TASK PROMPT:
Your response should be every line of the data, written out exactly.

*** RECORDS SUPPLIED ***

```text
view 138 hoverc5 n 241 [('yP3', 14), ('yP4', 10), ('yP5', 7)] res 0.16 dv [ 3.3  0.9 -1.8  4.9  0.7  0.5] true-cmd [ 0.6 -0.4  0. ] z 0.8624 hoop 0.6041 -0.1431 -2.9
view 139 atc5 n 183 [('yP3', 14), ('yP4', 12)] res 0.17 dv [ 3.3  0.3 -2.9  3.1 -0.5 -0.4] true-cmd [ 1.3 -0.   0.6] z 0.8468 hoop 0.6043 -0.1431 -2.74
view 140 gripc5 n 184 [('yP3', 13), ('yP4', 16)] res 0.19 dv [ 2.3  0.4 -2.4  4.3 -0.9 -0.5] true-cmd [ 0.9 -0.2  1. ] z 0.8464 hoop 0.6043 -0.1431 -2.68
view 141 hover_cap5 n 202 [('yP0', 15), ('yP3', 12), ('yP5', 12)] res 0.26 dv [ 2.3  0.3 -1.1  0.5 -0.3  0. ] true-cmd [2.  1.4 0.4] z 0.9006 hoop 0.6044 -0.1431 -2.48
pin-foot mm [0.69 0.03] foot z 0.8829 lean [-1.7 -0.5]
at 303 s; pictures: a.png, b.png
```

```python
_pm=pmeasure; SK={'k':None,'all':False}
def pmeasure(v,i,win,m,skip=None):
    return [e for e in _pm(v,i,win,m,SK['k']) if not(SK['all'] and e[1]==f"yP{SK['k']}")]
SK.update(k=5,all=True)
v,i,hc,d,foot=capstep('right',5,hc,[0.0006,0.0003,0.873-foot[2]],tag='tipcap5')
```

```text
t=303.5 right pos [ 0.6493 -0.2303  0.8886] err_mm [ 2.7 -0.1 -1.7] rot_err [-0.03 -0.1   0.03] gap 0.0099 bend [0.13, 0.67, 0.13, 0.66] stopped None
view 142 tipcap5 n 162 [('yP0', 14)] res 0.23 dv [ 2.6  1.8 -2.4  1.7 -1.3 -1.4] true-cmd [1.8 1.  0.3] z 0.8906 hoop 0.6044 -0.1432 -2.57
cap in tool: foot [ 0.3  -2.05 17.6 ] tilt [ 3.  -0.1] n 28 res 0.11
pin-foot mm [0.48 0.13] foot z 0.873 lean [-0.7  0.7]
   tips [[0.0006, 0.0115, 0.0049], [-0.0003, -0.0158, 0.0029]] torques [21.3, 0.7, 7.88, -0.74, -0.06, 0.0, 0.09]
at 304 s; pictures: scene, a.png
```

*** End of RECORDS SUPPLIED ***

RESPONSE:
```text
view 138 hoverc5 n 241 [('yP3', 14), ('yP4', 10), ('yP5', 7)] res 0.16 dv [ 3.3  0.9 -1.8  4.9  0.7  0.5] true-cmd [ 0.6 -0.4  0. ] z 0.8624 hoop 0.6041 -0.1431 -2.9
view 139 atc5 n 183 [('yP3', 14), ('yP4', 12)] res 0.17 dv [ 3.3  0.3 -2.9  3.1 -0.5 -0.4] true-cmd [ 1.3 -0.   0.6] z 0.8468 hoop 0.6043 -0.1431 -2.74
view 140 gripc5 n 184 [('yP3', 13), ('yP4', 16)] res 0.19 dv [ 2.3  0.4 -2.4  4.3 -0.9 -0.5] true-cmd [ 0.9 -0.2  1. ] z 0.8464 hoop 0.6043 -0.1431 -2.68
view 141 hover_cap5 n 202 [('yP0', 15), ('yP3', 12), ('yP5', 12)] res 0.26 dv [ 2.3  0.3 -1.1  0.5 -0.3  0. ] true-cmd [2.  1.4 0.4] z 0.9006 hoop 0.6044 -0.1431 -2.48
pin-foot mm [0.69 0.03] foot z 0.8829 lean [-1.7 -0.5]
at 303 s; pictures: a.png, b.png
```

```python
_pm=pmeasure; SK={'k':None,'all':False}
def pmeasure(v,i,win,m,skip=None):
    return [e for e in _pm(v,i,win,m,SK['k']) if not(SK['all'] and e[1]==f"yP{SK['k']}")]
SK.update(k=5,all=True)
v,i,hc,d,foot=capstep('right',5,hc,[0.0006,0.0003,0.873-foot[2]],tag='tipcap5')
```

```text
t=303.5 right pos [ 0.6493 -0.2303  0.8886] err_mm [ 2.7 -0.1 -1.7] rot_err [-0.03 -0.1   0.03] gap 0.0099 bend [0.13, 0.67, 0.13, 0.66] stopped None
view 142 tipcap5 n 162 [('yP0', 14)] res 0.23 dv [ 2.6  1.8 -2.4  1.7 -1.3 -1.4] true-cmd [1.8 1.  0.3] z 0.8906 hoop 0.6044 -0.1432 -2.57
cap in tool: foot [ 0.3  -2.05 17.6 ] tilt [ 3.  -0.1] n 28 res 0.11
pin-foot mm [0.48 0.13] foot z 0.873 lean [-0.7  0.7]
   tips [[0.0006, 0.0115, 0.0049], [-0.0003, -0.0158, 0.0029]] torques [21.3, 0.7, 7.88, -0.74, -0.06, 0.0, 0.09]
at 304 s; pictures: scene, a.png
```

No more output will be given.